A segunda narrativa fica por conta de William, um britânico que vive em 1852. Ele é um biólogo/cientista que quer ser conhecido em todo o mundo pelo seu estudo das abelhas. Ele quer criar uma colmeia visionária e moderna, e pretende que tal colmeia entre para história. Depois de uma série de percalços, de um período de depressão causado por uma decepção acadêmica muito grande, ele resolve se levantar da cama, sacudir a poeira e se dedica àquilo que sempre sonhou. Para tanto, ele estuda e faz muitas pesquisas, até que ele chega ao que ele pensa ser o modelo perfeito e ideal de uma colmeia. Sua meta não é somente a fama, mas o reconhecimento e a admiração de seu antigo professor e mentor, bem como a de seu filho mais velho, um rapaz que se afastou muito da família e que tem tido um comportamento bastante problemático. Essa caminhada não foi das mais felizes, nem das mais fáceis. Ele sucumbiu ao desânimo diversas vezes, para no fim, as coisas não saírem exatamente como ele queria. 

No "presente", no ano de 2007, conhecemos George, um apicultor americano que cuida de suas abelhas como se fossem da família. Seu apiário está na família há gerações, e ele se orgulha de ter um método de trabalho metódico e cuidadoso, além de fazer uso de um modelo específico e artesanal de colmeias. Seu grande sonho é que seu filho assuma seus negócios, mas o garoto não quer saber do assunto. Ele quer ser um jornalista ou até mesmo um escritor, e cuidar de abelhas não está nos seus planos; até que o apiário de seu pai é acometido pelo grande mal do século, o DCC - Desordem do Colapso das Colônias.

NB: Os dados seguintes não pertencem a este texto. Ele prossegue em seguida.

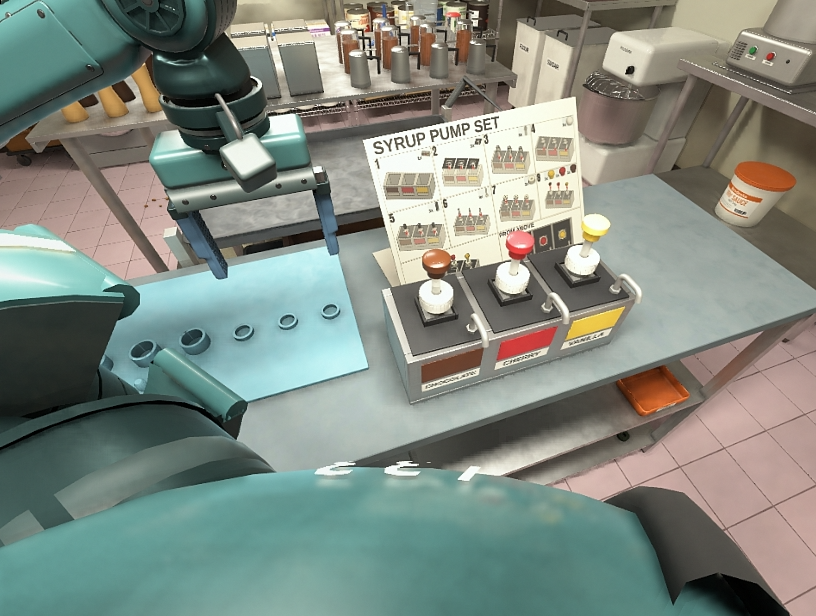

Suas abelhas estão morrendo, e ele se vê sem esperanças de continuar tirando seu sustendo dali. 

A autora consegue, brilhantemente, fundir esses três mundos e personagens que, aparentemente, são tão diferentes, e esse é, sem dúvidas, o ponto alto da trama, e junto com ele, o fato de que a narrativa nos proporciona uma gama imensa de sentimentos - frustração, revolta, dor, sofrimento, alegria, tristeza. Tudo que deixamos para trás é um livro que mexe conosco, e muito. Ele nos tira de nossa zona de conforto, pois o que temos ali não é uma história cheia de finais felizes, pelo contrário. Vemos a decadência de cada um dos personagens, cada um a seu modo, e isso é desesperador. Quanto mais lemos, menos esperanças temos de encontrar um final feliz. Mas ele vem, de alguma forma. 

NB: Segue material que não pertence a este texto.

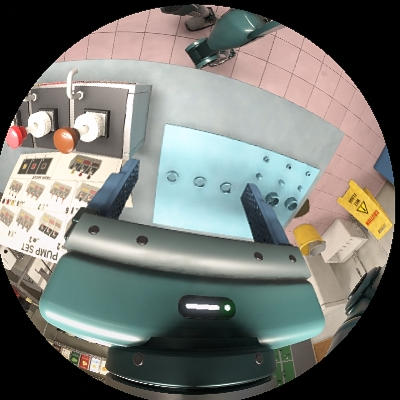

Não espere um final em que tudo se resolve, em que todos estão complemente felizes e realizados. Deixe isso para os contos de fadas e para os livros que nos transportam para realidades diferentes das que vivemos. No fim, temos personagens conformados com o que conseguiram após tanta batalha. Temos personagens que estão conformados com seus destinos e estão, de alguma forma, felizes com o que conseguiram a duras penas. E tudo isso é avassalador. É lindo. É real, sabe?

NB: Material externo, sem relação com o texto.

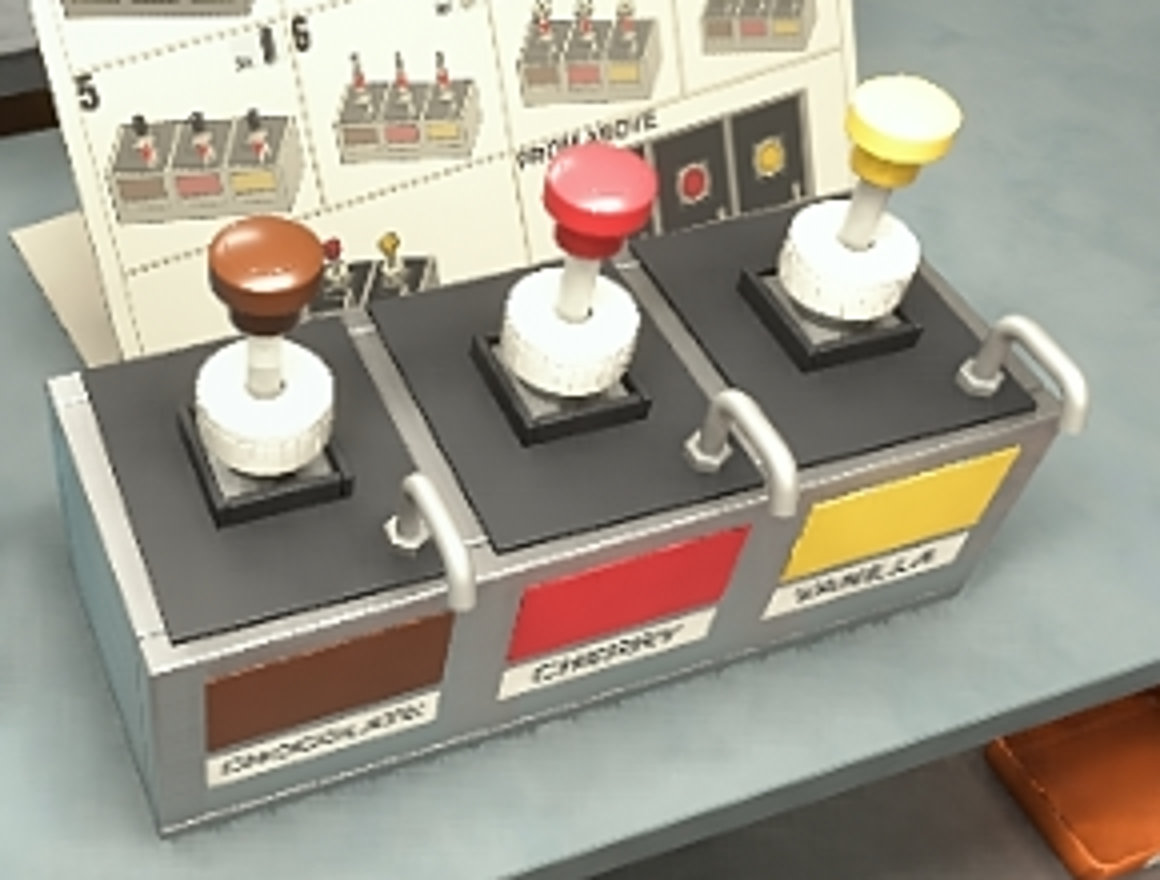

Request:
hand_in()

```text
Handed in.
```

Além das abelhas, outra coisa muito presente na trama é a complexidade da relação entre pais e filhos. Ela nos leva a refletir sobre cada uma das relações narradas, nos faz pensar em nós mesmos e no nosso comportamento perante a nossa família e a importância que essa relação pode ter tanto para os pais quanto para os filhos. Temos exemplos reais de como esses laços podem salvar ou até mesmo destroçar uma família, uma pessoa. 

As reflexões aqui são muitas, acredite em mim. Dificilmente você sairá ileso dessa leitura. Te desafio a terminar de ler esse livro e não começar a agir de forma diferente, a não ser diferente. E principalmente: após essa leitura, te desafio a fazer qualquer mal que seja a uma abelha.